Desperate steps to move the case forward are probably indicators of the weakness of the Kenyan case. Clearly, the two seem more confident about their chances in a Somali court, which is expected to give a verdict on October 12.
Kenyatta is seen dusting off his playbook from his battle with the ICC, where he made history as the first head of state to dock. At the time, Kenya was engaged in a reprehensible attempt to suspend the UN Security Council trial, the court threatened to pull out of the established Rome Treaty and tried to become a public transport engineer by African countries, accusing the court-hunting.
It was linked to a campaign at home to find and silence prosecution witnesses and to stop cooperating in court, which led to the cases breaking down. The campaign against the ICC was mixed with half-truths about the nature of the prosecution adopted by the court (initiated by many African countries), baseless claims that Kenyan authorities were conducting investigations into Kenyatta and Ruto and that the false Kenyan constitution allowed a lawsuit against the president. No, that’s what it most clearly does.

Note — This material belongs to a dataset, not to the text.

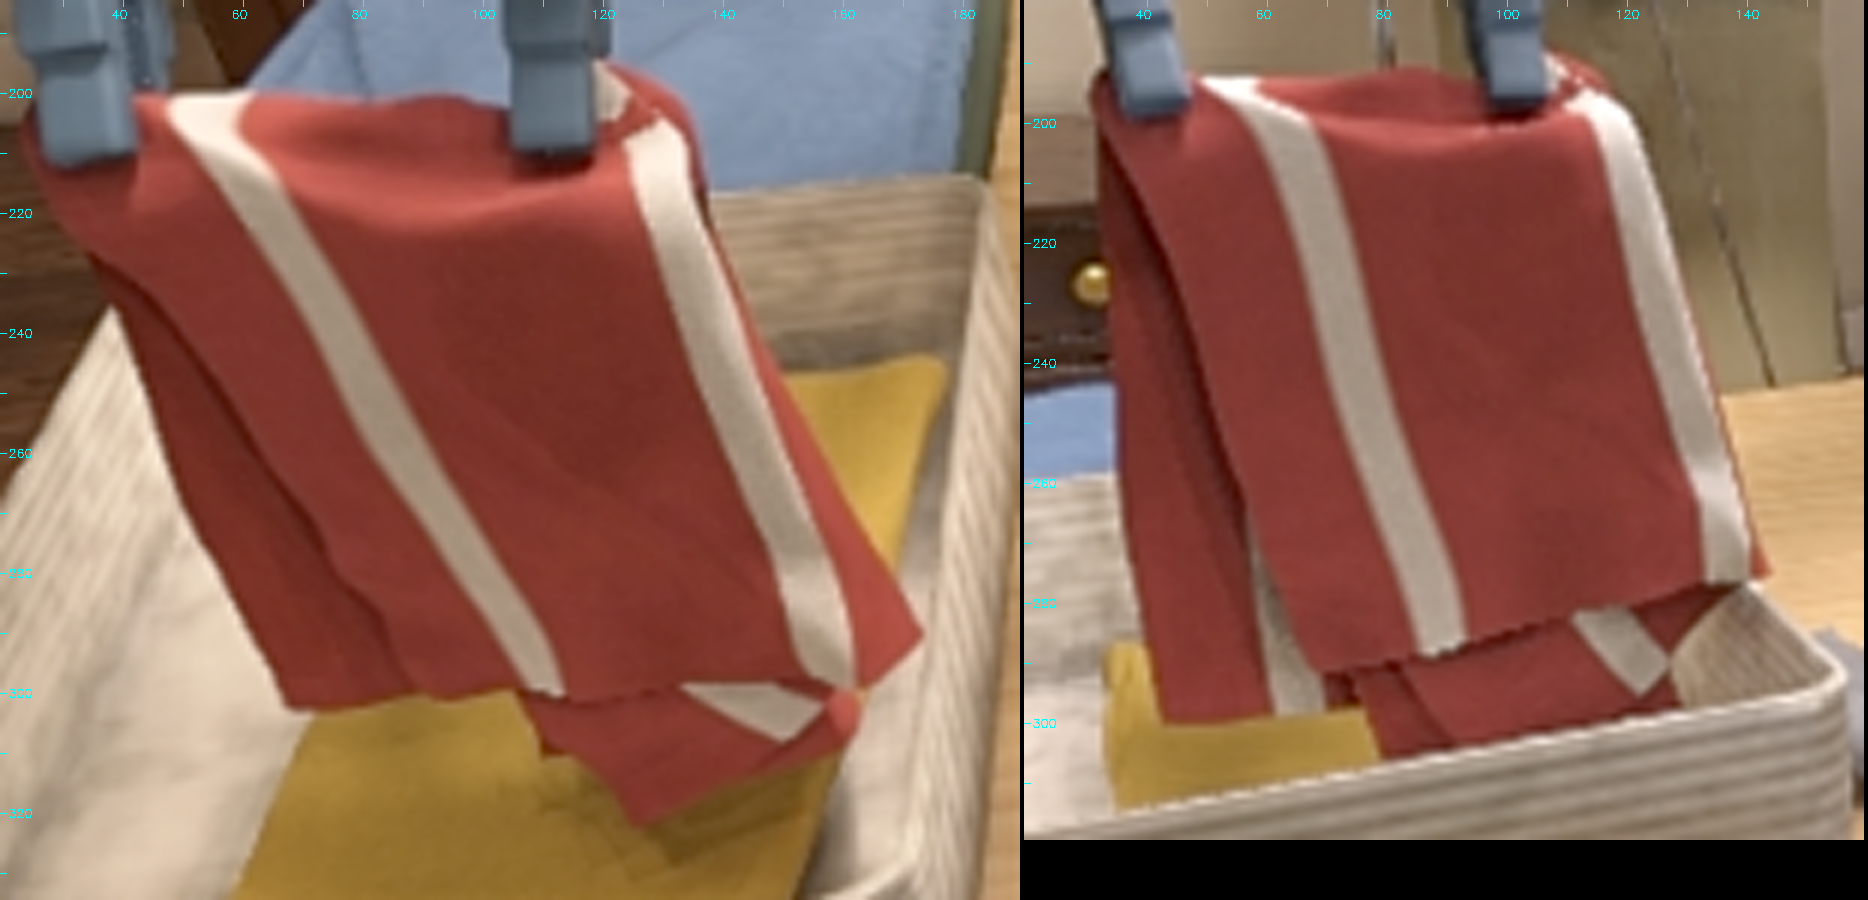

Similar efforts have been made against ICJ. Kenya claims that the presence of one of the ICJ’s 11 judges, the court’s former president and Somali national Abdulkawi Youssef, must be biased in the case. In addition, a frightening and blatantly false narrative has been propagated in the Kenyan media and social media that Somalia’s victory will effectively portray Kenya as a landlocked country.

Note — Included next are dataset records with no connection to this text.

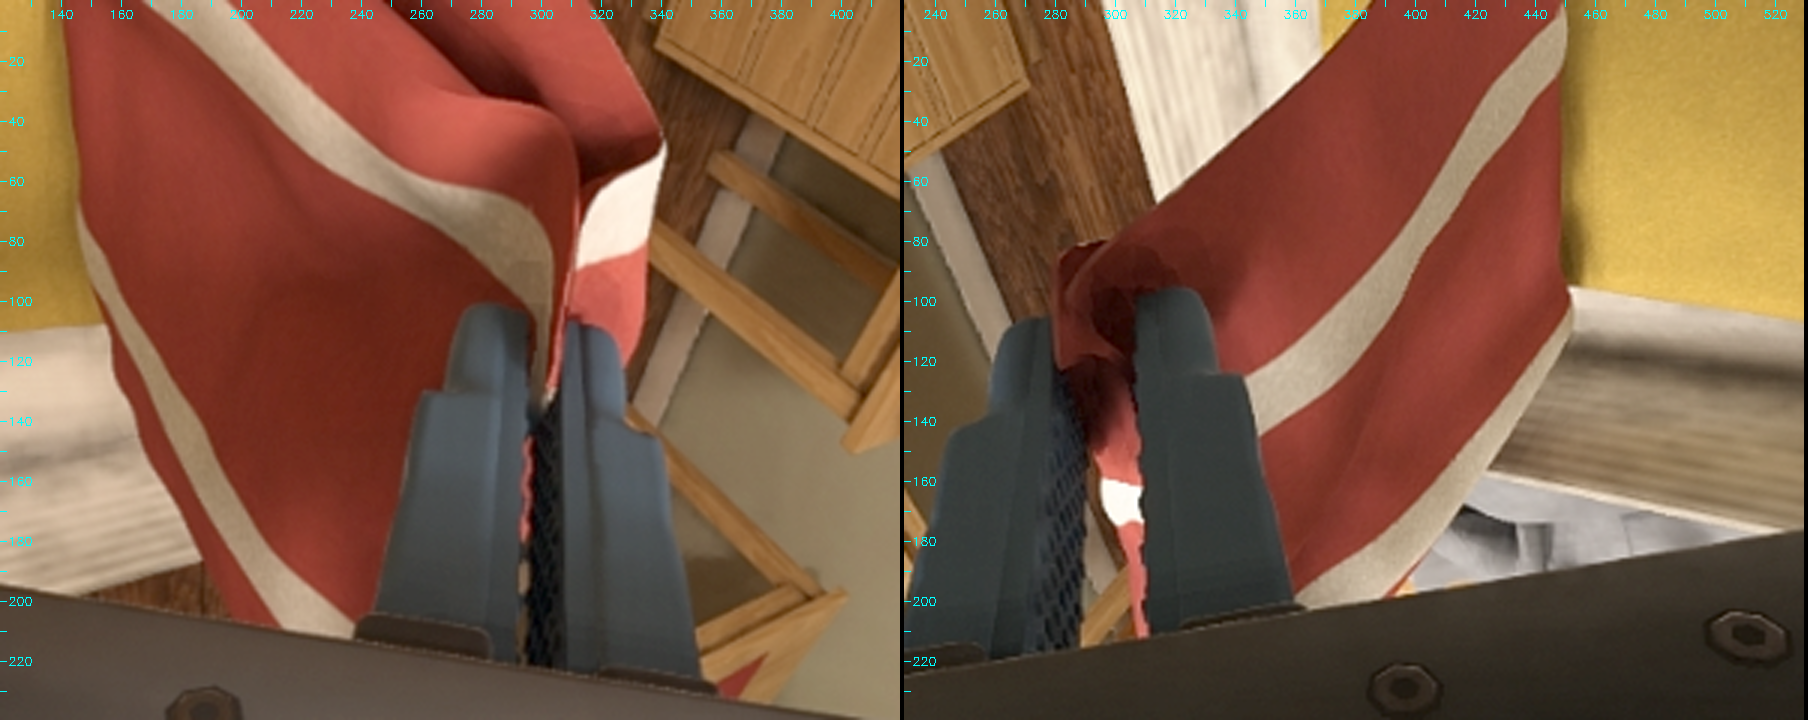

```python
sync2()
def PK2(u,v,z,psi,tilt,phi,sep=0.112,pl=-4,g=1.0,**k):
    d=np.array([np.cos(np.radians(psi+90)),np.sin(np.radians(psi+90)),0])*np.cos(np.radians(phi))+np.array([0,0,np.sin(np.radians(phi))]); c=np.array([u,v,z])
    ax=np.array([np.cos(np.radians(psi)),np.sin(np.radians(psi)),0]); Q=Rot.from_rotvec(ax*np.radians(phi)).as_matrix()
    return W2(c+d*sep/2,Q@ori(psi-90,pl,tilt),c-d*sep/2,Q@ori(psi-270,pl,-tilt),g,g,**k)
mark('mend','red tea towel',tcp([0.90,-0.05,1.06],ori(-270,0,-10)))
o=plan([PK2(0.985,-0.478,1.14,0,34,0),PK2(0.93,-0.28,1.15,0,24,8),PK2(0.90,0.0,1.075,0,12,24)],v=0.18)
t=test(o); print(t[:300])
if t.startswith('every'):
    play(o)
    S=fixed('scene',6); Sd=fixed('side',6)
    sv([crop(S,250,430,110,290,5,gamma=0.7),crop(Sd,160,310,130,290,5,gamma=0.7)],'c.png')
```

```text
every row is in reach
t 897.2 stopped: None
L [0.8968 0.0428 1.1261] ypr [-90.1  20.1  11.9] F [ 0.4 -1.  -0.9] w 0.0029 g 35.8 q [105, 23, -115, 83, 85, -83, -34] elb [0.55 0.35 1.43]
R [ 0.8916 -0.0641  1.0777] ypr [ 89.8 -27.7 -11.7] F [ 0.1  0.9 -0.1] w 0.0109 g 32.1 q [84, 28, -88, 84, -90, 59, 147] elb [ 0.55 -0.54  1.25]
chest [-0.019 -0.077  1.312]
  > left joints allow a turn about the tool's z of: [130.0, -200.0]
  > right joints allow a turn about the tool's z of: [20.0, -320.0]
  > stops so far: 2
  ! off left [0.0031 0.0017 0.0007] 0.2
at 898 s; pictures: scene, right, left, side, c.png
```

But perhaps the most damaging is the ethical, brutal, and transactional aspects that have driven Kenyatta’s relationship with international organizations. When faced with opposition to the ICC conspiracy from organized civil society, his administration at the UN General Assembly was among a handful of people who decided to vote against the historic proposal to recognize and protect the role of human rights defenders.
In the African Union, he has not only denounced connivance against the impunity of government officials, but he has also jokingly pressured Israel to grant observer status despite the persecution of the Palestinians. And with the ICC and the ICJ, he is inflicting his contempt on domestic courts when they do not give him what he wants.
In the end, the devaluation of the international organization comes at a price. The volatile performances of AU, UN and The Hague have broken many relationships that have taken years (and will take) to mend. In addition, as flawed and limited as the international order is, it provides a strong framework for the states (and their governing elites) to hold them accountable and resolve disputes between them without resorting to the strongest dictatorships. By limiting state functions, international organizations help to enter into international laws and norms that can protect not only states, but more importantly, vulnerable people among them.
The opinions expressed in this article are those of the author and do not necessarily reflect the views of Al Jazeera.